AWS SESメールボックスシミュレーターにて、カスタムヘッダや添付ファイル付きのテストEメールを送信する

背景

AWS SESでメール送信環境を構築したときは、合わせて メールが不達になったこと を検知する仕組みも構築します。 AWS SESから送信したメールでメール不達があまりにも多いと、AWS SESの利用が停止されるためです。

  さらに、AWS SESの本番運用を始める前に、メール不達を検知する仕組みの動作確認も大切です。

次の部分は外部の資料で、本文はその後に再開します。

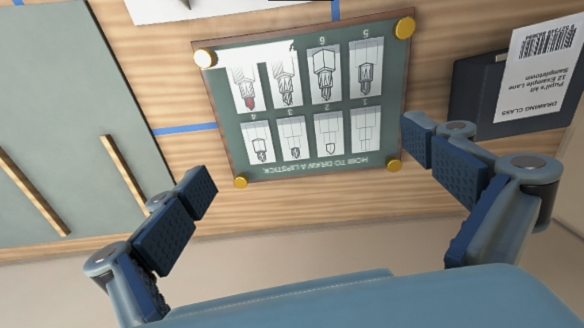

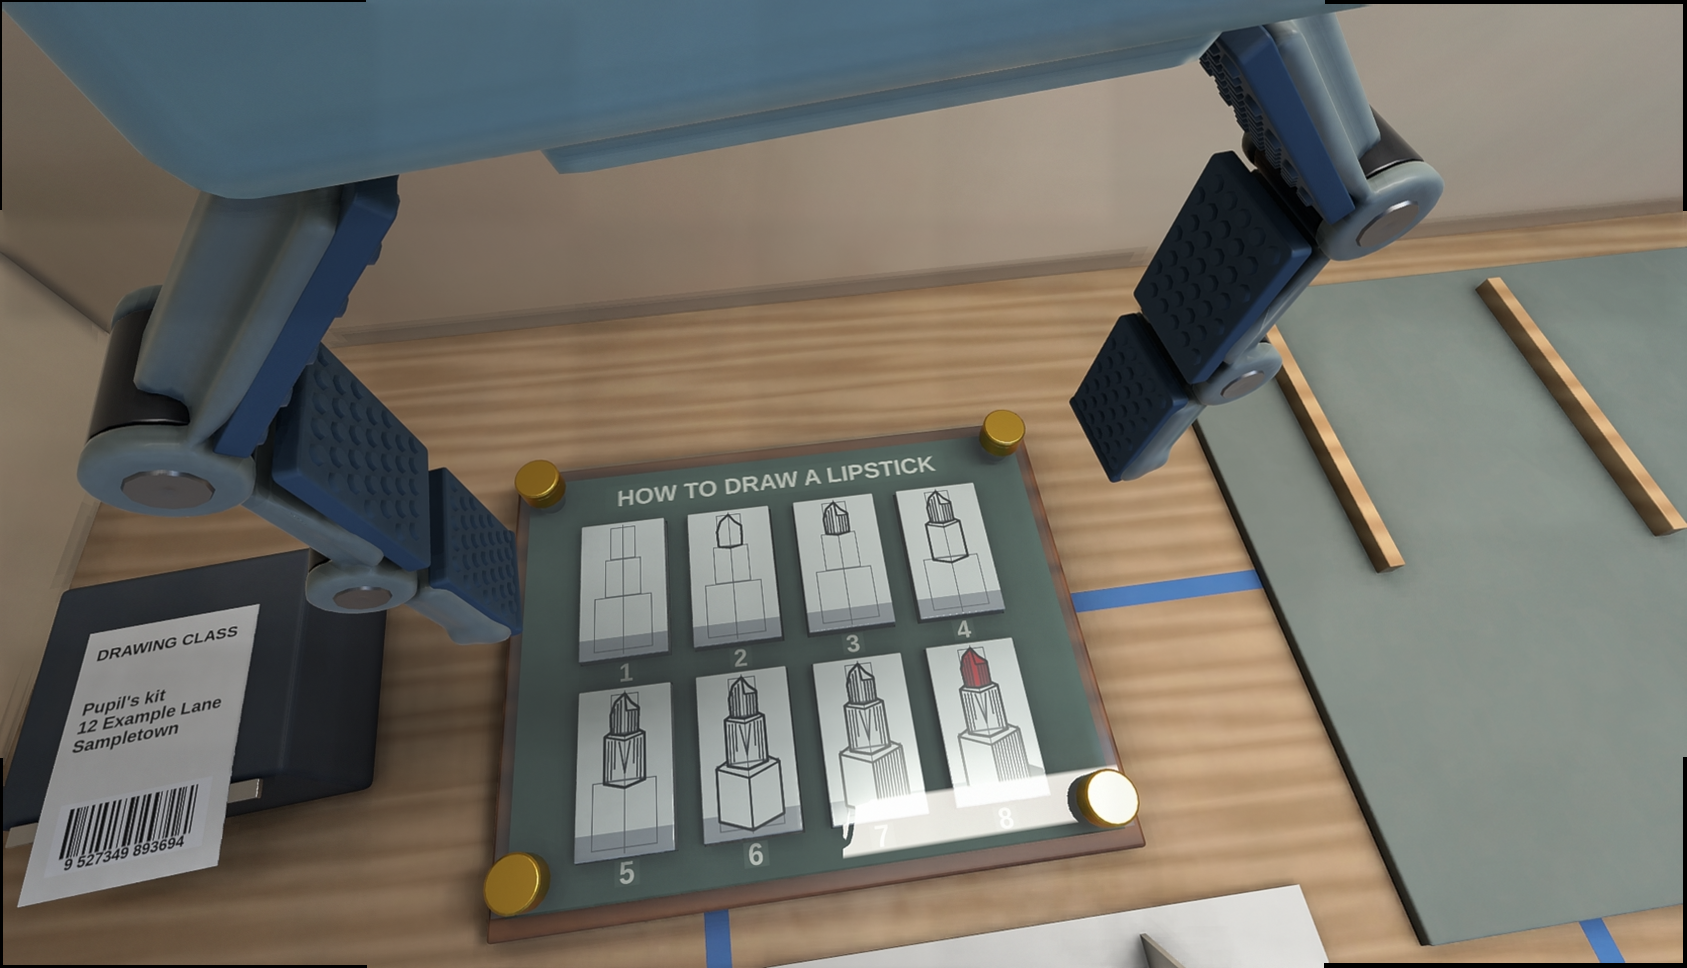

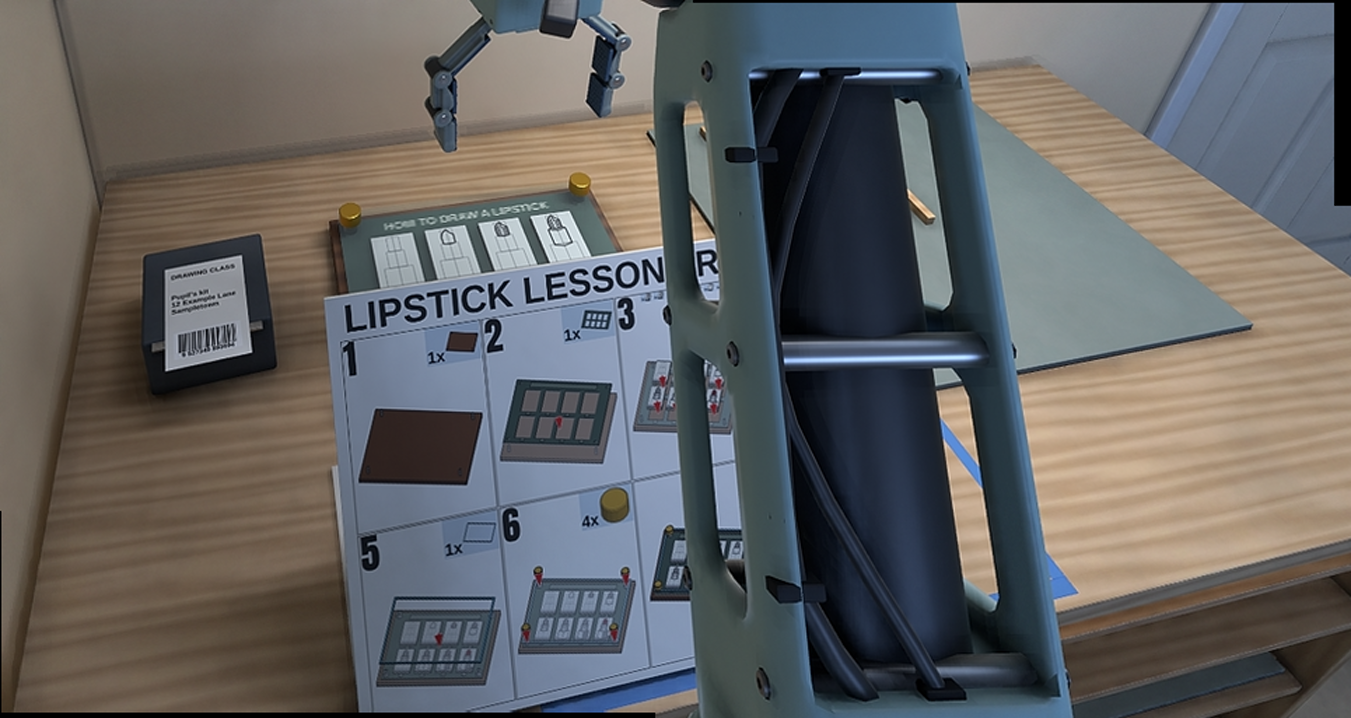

その動作確認で役立つのが Amazon SES メールボックスシミュレーター です (以降 シミュレーター と表記)。 シミュレーターを使用した Amazon SES でのテストメール送信 - Amazon Simple Email Service

シミュレーターには バウンス苦情 などのシナリオが用意されています。

このシナリオを使えば、AWS SES環境のバウンス率・苦情率に影響することなく、メール不達を検知する仕組みの動作確認ができます。

  さらに、シナリオとして用意されていないケース、例えば

  • カスタムメールヘッダ付きのメールを送信し、メールが不達になる

  • reject イベントが発生するメールを送信し、メールが不達になる

であっても、シミュレーターを使って動作確認ができます。

 

この記事では、シナリオとして用意されてないケースに対する、シミュレーターの使い方を記載します。

なお、不達を検知する仕組み 「AWS SESで発生したイベントの通知情報が AWS SES → AWS SNS → AWS SQS の順で流れていく環境」 は、すでに構築済であるとして、ここでは記載しません。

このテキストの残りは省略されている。